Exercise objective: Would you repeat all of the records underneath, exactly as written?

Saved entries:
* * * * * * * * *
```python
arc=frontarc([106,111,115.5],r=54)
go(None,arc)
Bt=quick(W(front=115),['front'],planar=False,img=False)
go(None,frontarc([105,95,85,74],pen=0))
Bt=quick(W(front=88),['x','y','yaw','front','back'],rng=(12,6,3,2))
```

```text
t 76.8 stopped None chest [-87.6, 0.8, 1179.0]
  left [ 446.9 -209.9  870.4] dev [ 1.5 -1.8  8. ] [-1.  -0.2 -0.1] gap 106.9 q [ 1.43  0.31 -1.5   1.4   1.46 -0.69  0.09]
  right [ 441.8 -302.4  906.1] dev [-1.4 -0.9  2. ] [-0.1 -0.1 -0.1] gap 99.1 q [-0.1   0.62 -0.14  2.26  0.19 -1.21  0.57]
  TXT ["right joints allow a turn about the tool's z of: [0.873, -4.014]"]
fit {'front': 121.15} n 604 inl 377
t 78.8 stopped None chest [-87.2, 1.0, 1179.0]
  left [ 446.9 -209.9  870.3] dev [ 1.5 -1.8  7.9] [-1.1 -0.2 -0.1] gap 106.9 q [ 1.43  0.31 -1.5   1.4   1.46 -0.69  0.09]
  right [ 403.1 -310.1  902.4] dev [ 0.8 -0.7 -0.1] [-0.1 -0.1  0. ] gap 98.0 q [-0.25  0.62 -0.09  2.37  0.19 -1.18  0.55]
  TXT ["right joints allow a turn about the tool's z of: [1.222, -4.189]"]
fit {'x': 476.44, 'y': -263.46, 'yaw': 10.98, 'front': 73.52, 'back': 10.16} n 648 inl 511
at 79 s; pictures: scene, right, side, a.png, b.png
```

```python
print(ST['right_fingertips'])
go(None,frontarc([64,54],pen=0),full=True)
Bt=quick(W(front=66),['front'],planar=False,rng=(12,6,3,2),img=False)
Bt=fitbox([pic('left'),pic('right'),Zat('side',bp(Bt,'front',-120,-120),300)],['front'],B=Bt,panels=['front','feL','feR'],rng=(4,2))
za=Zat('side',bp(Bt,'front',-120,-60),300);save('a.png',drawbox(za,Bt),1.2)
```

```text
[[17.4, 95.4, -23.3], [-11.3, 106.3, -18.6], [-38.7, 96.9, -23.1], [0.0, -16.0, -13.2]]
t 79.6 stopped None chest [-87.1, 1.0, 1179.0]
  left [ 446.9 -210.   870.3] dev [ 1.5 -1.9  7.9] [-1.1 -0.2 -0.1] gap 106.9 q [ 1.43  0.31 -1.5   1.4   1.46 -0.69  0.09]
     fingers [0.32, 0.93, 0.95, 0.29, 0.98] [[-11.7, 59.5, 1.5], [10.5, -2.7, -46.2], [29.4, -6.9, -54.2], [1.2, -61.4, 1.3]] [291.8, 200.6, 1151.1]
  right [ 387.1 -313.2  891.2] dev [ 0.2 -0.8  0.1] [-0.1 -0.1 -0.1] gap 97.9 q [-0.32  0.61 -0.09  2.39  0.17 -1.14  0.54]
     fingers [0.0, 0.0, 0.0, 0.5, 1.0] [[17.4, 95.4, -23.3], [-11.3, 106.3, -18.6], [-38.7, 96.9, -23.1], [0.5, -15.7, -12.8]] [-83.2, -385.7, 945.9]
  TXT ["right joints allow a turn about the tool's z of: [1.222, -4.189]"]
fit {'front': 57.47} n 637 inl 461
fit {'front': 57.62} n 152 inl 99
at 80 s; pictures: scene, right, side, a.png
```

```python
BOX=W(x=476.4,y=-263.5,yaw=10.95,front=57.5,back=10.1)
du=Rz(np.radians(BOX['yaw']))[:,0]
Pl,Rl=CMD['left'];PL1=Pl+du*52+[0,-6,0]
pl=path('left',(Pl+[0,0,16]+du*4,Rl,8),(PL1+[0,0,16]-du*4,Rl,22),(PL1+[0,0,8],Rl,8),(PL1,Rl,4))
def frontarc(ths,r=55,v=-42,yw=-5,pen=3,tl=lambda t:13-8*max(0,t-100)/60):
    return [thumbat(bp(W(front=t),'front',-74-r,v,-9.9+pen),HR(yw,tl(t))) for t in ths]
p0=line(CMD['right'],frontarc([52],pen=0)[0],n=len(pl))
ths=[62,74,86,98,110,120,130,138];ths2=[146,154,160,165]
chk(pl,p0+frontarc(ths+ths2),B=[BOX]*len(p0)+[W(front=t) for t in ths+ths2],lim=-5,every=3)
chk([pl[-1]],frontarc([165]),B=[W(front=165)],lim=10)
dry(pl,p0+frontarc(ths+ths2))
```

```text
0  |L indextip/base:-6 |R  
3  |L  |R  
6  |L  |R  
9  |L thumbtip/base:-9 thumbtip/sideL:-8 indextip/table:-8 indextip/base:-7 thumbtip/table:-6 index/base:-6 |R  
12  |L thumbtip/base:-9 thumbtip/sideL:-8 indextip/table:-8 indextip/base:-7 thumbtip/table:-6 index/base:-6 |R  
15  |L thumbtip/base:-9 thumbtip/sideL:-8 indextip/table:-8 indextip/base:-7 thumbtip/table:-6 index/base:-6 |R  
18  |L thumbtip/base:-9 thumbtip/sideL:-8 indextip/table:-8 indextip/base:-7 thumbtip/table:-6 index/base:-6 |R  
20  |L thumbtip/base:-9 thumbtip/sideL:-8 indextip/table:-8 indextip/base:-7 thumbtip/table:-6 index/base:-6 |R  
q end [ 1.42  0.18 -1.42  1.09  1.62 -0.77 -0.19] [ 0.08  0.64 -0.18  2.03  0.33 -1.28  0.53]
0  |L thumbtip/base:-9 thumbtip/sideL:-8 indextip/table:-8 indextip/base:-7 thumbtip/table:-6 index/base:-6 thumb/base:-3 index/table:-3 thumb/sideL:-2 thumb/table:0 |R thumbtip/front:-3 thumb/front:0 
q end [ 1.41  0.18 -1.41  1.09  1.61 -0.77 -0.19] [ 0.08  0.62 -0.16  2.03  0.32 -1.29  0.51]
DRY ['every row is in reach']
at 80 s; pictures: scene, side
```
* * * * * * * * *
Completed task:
```python
arc=frontarc([106,111,115.5],r=54)
go(None,arc)
Bt=quick(W(front=115),['front'],planar=False,img=False)
go(None,frontarc([105,95,85,74],pen=0))
Bt=quick(W(front=88),['x','y','yaw','front','back'],rng=(12,6,3,2))
```

```text
t 76.8 stopped None chest [-87.6, 0.8, 1179.0]
  left [ 446.9 -209.9  870.4] dev [ 1.5 -1.8  8. ] [-1.  -0.2 -0.1] gap 106.9 q [ 1.43  0.31 -1.5   1.4   1.46 -0.69  0.09]
  right [ 441.8 -302.4  906.1] dev [-1.4 -0.9  2. ] [-0.1 -0.1 -0.1] gap 99.1 q [-0.1   0.62 -0.14  2.26  0.19 -1.21  0.57]
  TXT ["right joints allow a turn about the tool's z of: [0.873, -4.014]"]
fit {'front': 121.15} n 604 inl 377
t 78.8 stopped None chest [-87.2, 1.0, 1179.0]
  left [ 446.9 -209.9  870.3] dev [ 1.5 -1.8  7.9] [-1.1 -0.2 -0.1] gap 106.9 q [ 1.43  0.31 -1.5   1.4   1.46 -0.69  0.09]
  right [ 403.1 -310.1  902.4] dev [ 0.8 -0.7 -0.1] [-0.1 -0.1  0. ] gap 98.0 q [-0.25  0.62 -0.09  2.37  0.19 -1.18  0.55]
  TXT ["right joints allow a turn about the tool's z of: [1.222, -4.189]"]
fit {'x': 476.44, 'y': -263.46, 'yaw': 10.98, 'front': 73.52, 'back': 10.16} n 648 inl 511
at 79 s; pictures: scene, right, side, a.png, b.png
```

```python
print(ST['right_fingertips'])
go(None,frontarc([64,54],pen=0),full=True)
Bt=quick(W(front=66),['front'],planar=False,rng=(12,6,3,2),img=False)
Bt=fitbox([pic('left'),pic('right'),Zat('side',bp(Bt,'front',-120,-120),300)],['front'],B=Bt,panels=['front','feL','feR'],rng=(4,2))
za=Zat('side',bp(Bt,'front',-120,-60),300);save('a.png',drawbox(za,Bt),1.2)
```

```text
[[17.4, 95.4, -23.3], [-11.3, 106.3, -18.6], [-38.7, 96.9, -23.1], [0.0, -16.0, -13.2]]
t 79.6 stopped None chest [-87.1, 1.0, 1179.0]
  left [ 446.9 -210.   870.3] dev [ 1.5 -1.9  7.9] [-1.1 -0.2 -0.1] gap 106.9 q [ 1.43  0.31 -1.5   1.4   1.46 -0.69  0.09]
     fingers [0.32, 0.93, 0.95, 0.29, 0.98] [[-11.7, 59.5, 1.5], [10.5, -2.7, -46.2], [29.4, -6.9, -54.2], [1.2, -61.4, 1.3]] [291.8, 200.6, 1151.1]
  right [ 387.1 -313.2  891.2] dev [ 0.2 -0.8  0.1] [-0.1 -0.1 -0.1] gap 97.9 q [-0.32  0.61 -0.09  2.39  0.17 -1.14  0.54]
     fingers [0.0, 0.0, 0.0, 0.5, 1.0] [[17.4, 95.4, -23.3], [-11.3, 106.3, -18.6], [-38.7, 96.9, -23.1], [0.5, -15.7, -12.8]] [-83.2, -385.7, 945.9]
  TXT ["right joints allow a turn about the tool's z of: [1.222, -4.189]"]
fit {'front': 57.47} n 637 inl 461
fit {'front': 57.62} n 152 inl 99
at 80 s; pictures: scene, right, side, a.png
```

```python
BOX=W(x=476.4,y=-263.5,yaw=10.95,front=57.5,back=10.1)
du=Rz(np.radians(BOX['yaw']))[:,0]
Pl,Rl=CMD['left'];PL1=Pl+du*52+[0,-6,0]
pl=path('left',(Pl+[0,0,16]+du*4,Rl,8),(PL1+[0,0,16]-du*4,Rl,22),(PL1+[0,0,8],Rl,8),(PL1,Rl,4))
def frontarc(ths,r=55,v=-42,yw=-5,pen=3,tl=lambda t:13-8*max(0,t-100)/60):
    return [thumbat(bp(W(front=t),'front',-74-r,v,-9.9+pen),HR(yw,tl(t))) for t in ths]
p0=line(CMD['right'],frontarc([52],pen=0)[0],n=len(pl))
ths=[62,74,86,98,110,120,130,138];ths2=[146,154,160,165]
chk(pl,p0+frontarc(ths+ths2),B=[BOX]*len(p0)+[W(front=t) for t in ths+ths2],lim=-5,every=3)
chk([pl[-1]],frontarc([165]),B=[W(front=165)],lim=10)
dry(pl,p0+frontarc(ths+ths2))
```

```text
0  |L indextip/base:-6 |R  
3  |L  |R  
6  |L  |R  
9  |L thumbtip/base:-9 thumbtip/sideL:-8 indextip/table:-8 indextip/base:-7 thumbtip/table:-6 index/base:-6 |R  
12  |L thumbtip/base:-9 thumbtip/sideL:-8 indextip/table:-8 indextip/base:-7 thumbtip/table:-6 index/base:-6 |R  
15  |L thumbtip/base:-9 thumbtip/sideL:-8 indextip/table:-8 indextip/base:-7 thumbtip/table:-6 index/base:-6 |R  
18  |L thumbtip/base:-9 thumbtip/sideL:-8 indextip/table:-8 indextip/base:-7 thumbtip/table:-6 index/base:-6 |R  
20  |L thumbtip/base:-9 thumbtip/sideL:-8 indextip/table:-8 indextip/base:-7 thumbtip/table:-6 index/base:-6 |R  
q end [ 1.42  0.18 -1.42  1.09  1.62 -0.77 -0.19] [ 0.08  0.64 -0.18  2.03  0.33 -1.28  0.53]
0  |L thumbtip/base:-9 thumbtip/sideL:-8 indextip/table:-8 indextip/base:-7 thumbtip/table:-6 index/base:-6 thumb/base:-3 index/table:-3 thumb/sideL:-2 thumb/table:0 |R thumbtip/front:-3 thumb/front:0 
q end [ 1.41  0.18 -1.41  1.09  1.61 -0.77 -0.19] [ 0.08  0.62 -0.16  2.03  0.32 -1.29  0.51]
DRY ['every row is in reach']
at 80 s; pictures: scene, side
```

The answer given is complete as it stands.